Sein und Zeit und Raum und Wort
Frankfurter Allgemeine Zeitung, 05.03.15
von Christoph Schütte

 

Wort für Wort hat die 1963 geborene Künstlerin in tage-, vielleicht wochenlanger Arbeit jedes einzelne „Sein“ aus dem mehr als 400 Seiten von Heideggers Hauptwerk ausgeschnitten und wie Käfer, Falter, Schmetterlinge jeden einzelnen der „Seins“- Begriffe so behutsam wie brutal auf Nadeln aufgespießt. Mag sein, das wird das „Sein“ als den „allgemeinsten“, in Wahrheit freilich, folgt man dem Philosophen, „dunkelsten“ Begriff kaum wirklich klären. Ein poetischeres, schlichteres, ein durchaus treffenderes Bild auch für den Zusammenhang von Sein und Zeit und Raum, wie es ihre im vergangenen Jahr entstandene Arbeit mit sanfter Ironie in der Frankfurter Galerie „Das Bilderhaus“ vorstellt, lässt sich indes zunächst einmal schwerlich denken.

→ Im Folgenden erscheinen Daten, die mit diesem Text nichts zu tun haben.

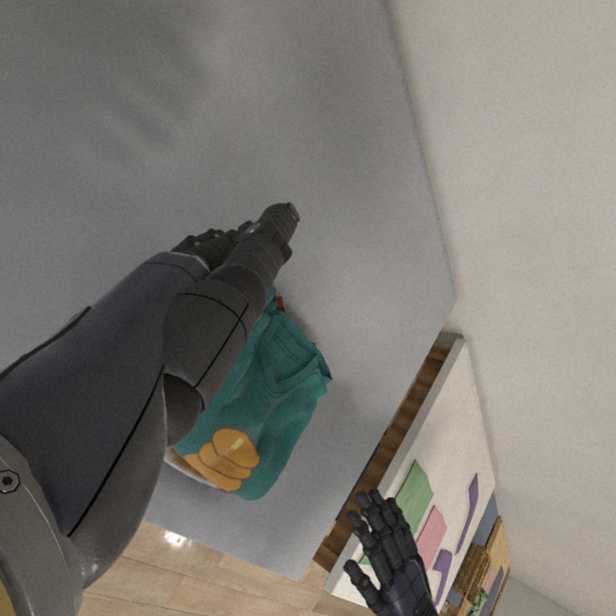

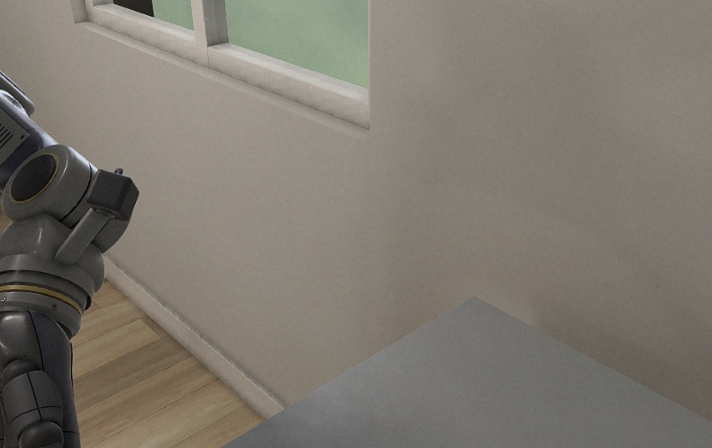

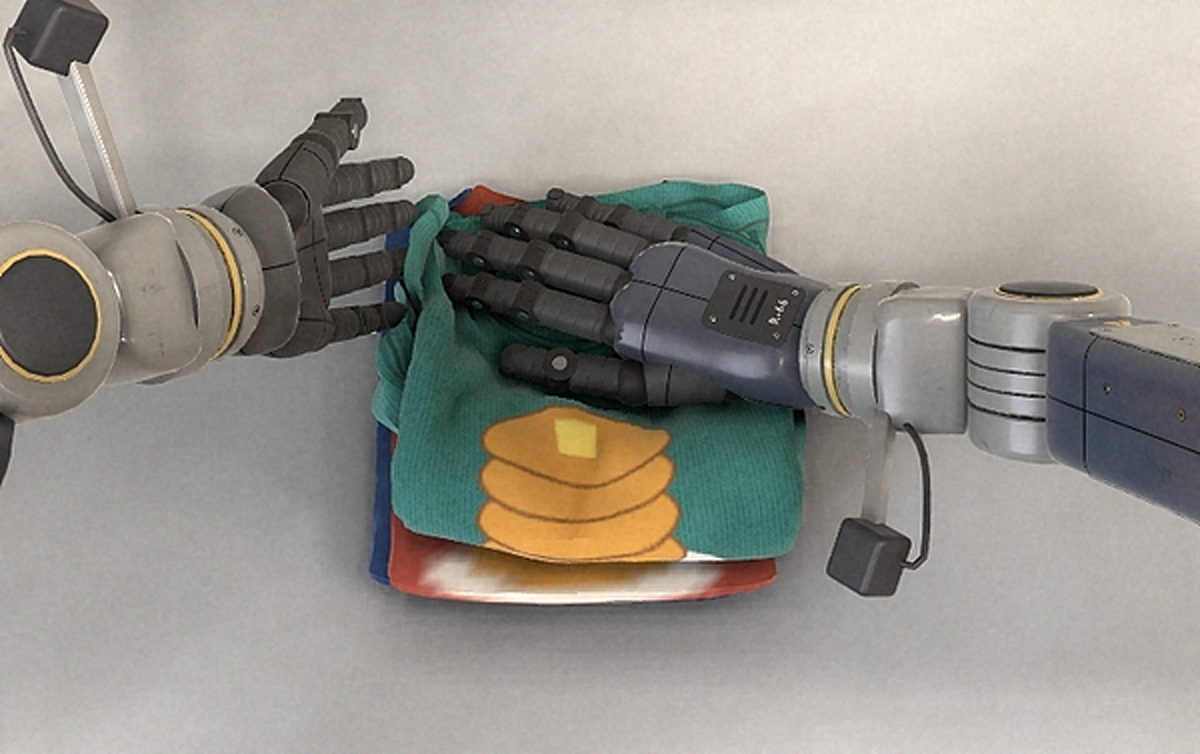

Seit Jahren schon ist Krebbers Material im wesentlichen Sprache, Text mithin (Wörter, Silben, Lettern), und ist ihr Medium vornehmlich Papier. Das gilt für ihre- mit Hilfe des Cutters buchstäblich entleerten – Buchobjekte ebenso wie für ihre Installationen und die klassisch filigranen Papierschnitte. Doch während sie etwa vor zwei Jahren in Kunstkulturkirche Allerheiligen mit ihren frei schwebenden Textbändern gleichsam die Stimmen der Erinnerung in den durch nichts als Text und Sprache konturierten Raum entließ, sind die daraus hervorgegangenen aktuellen, auf Hölderlins „Mnemosyne“ basierenden „Knoten“, „Zeichen“, „Haufen“ nicht nur hinsichtlich des ungleich bescheideneren Formats doch noch einmal wesentlich intimer.

„Ein Zeichen sind wir deutungslos/Schmerzlos sind wir und haben fast/Die Sprache in der Fremde verloren“, hebt Hölderlins Hymnus an und mit jedem einzelnen, der in seinem Objektrahmen schwebenden „Knoten“, mit jedem neuen „Zeichen“ will es dem Betrachter scheinen, als lote Krebber die Dichtung formal noch einmal neu und immer wieder anders aus. Kaum mehr als ein, zwei Worte lassen sich jeweils entziffern, erscheinen Hölderlins mal federleicht durch den Raum mäandrierende, ineinander verschlungene und zu Haufen verdichtete Verse dort ornamental gewunden, gespiegelt und gedreht. Und doch, hier möchte man es wahrlich gern glauben: „Sonnenschein/Am Boden sehn wir und trockenen Staub/Und tief mit Schatten die Wälder und es blühet/An Dächern der Rauch.